The most trivial inference one can draw from this photograph, is that it doesn’t involve English anywhere nor any other colloquial languages.
Our belief is that the language of the universe is not in the architecture of arbitrary and ambiguous mix of phrases (that we concocted up over numerous eras for our own communication on Earth). Instead it should centre more on solid deductions and reasoning.
It is the inherent ability of intelligent beings to be forbearers of the scientific method and logical derivation. More specifically in this regard, many would argue that Mathematics is the language of the Universe, because all other sciences are built on top of it; like a tower resting on an immovable foundation.
Math lays out the groundwork for the skyscraper of Science and Scientific Thought in all forms, and that’s what I’ll be diving into, during the rest of this article.

So why is math cool? Why is it by some, considered the base of science? Well, to put it blunt,

Mathematics is just justifying what the Universe gave you, so that you can, in turn, operate back on the Universe.

It started with representation and then moved on to fixed definitions. Shepherds, if you had to take an example, counted their sheep to keep track and traders counted goods to be shipped and so on. The shepherd saw that he had twenty sheep, and simply said “I have 1 times 20 sheep” and stored this representation, to allow him to make his task of taking his flock out to graze much more simple. It’s that effortless. Today, based on the same fundamentals we’re able to engineer supercomputers that can create a time-lapse of our universe.
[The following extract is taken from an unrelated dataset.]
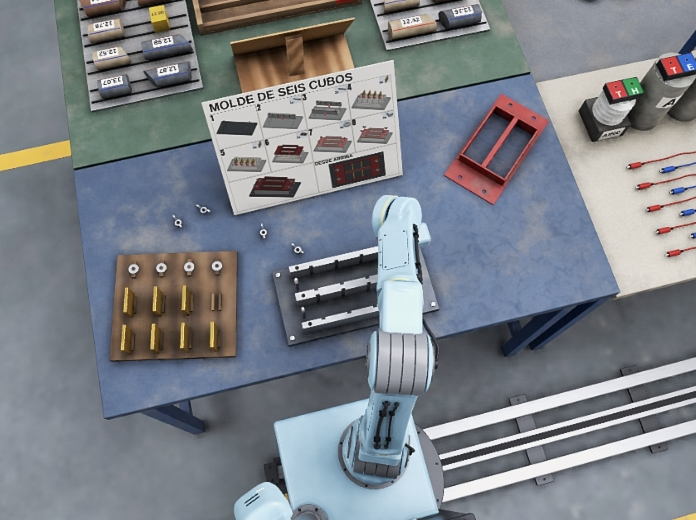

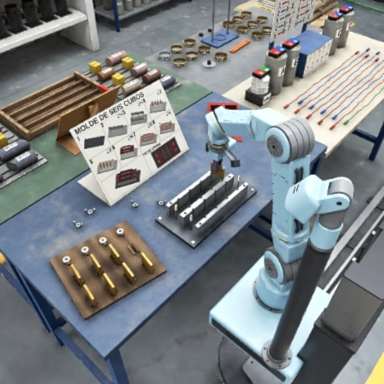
It studies every single star in the visible range of the cosmos and how they would or have behave(d) as time progresses(d).
From an aerial standpoint, all this computer is doing is really just counting too. Just, way way way better. But it’s all the huge blocks of the subject that came in between a shepherd and the supercomputer that contributed to making the latter possible.

Calculus, the subject we created showed us how to extricate the continuous (∫) nature of the universe hidden behind discrete subsistences. It involves the quantitative definitions of the physical world right from velocity calculations (rates of change) to circulation and flow with regard to fluid mechanics
( and even beyond obviously, but none that I would know of at this point of my academia ). This is just one of the many examples where Math literally quantifies our physical world and what we perceive in it. What this means is, I can write an equation on a piece of paper that governs the very motion of whirlpools and celestial bodies.
For millennia, people have been qualitatively understanding Philosophy, Astronomy, Mechanics, etc. Advancement in Math was the most finely carved weapon at our disposal with which we defined our reality time and time again.
I suppose there is no satisfaction in formulas unless you feel their numerical magnitude that embeds the application in our environment.

In this manner,  Mathematics is a way of predicting the future.
Consider a trivial kinematical problem which most of us will be familiar with, say a car starting from rest with an acceleration of x m/s², hence find out the velocity at time t=10s, 20s, and so on. The integration of Mathematical principles with the physical world just provided us a means of accurately predicting 10 to 20 or more seconds into the future
(Obviously neglecting air resistance and other forces, but which can be incorporated nonetheless).
The beauty of Math stems from how far we can go with predicting the future with more complex problems and intuitions branching out into tons of more possible variations.

The subject is also widely considered abstract, because sometimes it’s hard to perfectly visualise what is put down as variables and operations on paper. Take this small write-up, by Reuben Hersh: (Adapted from What is Mathematics, Really?)

“Dieudonne and Cohen among others, have noticed that the typical mathematician is a philosophical split personality.
When he is working at his mathematics, he has no doubt that the objects he is studying have in some sense a real, objective existence. Whether it be ‘N’ the set of all natural numbers, R the uncountable set of real numbers, or perhaps some infinitely smooth infinite dimensional manifold. This is, so to speak, his week-day religion. It is a variety of “Platonism” (also often called “realism“). However, if he should be challenged to explain where, how, in what sense any of these invisible, intangible, infinite entities is real or exist, he is likely to turn tail, and retreat hypocritically into some form of formalism.
He drops any claim that anything in pure math really exists; all we really are doing, he explains, is making logical deductions from meaningless axioms. This is “formalism“, so to speak his Sunday religion. He quotes; This hypocritical schizophrenia is widely practised, and it serves the purpose, of getting the philosophers off our necks and letting us do math as usual.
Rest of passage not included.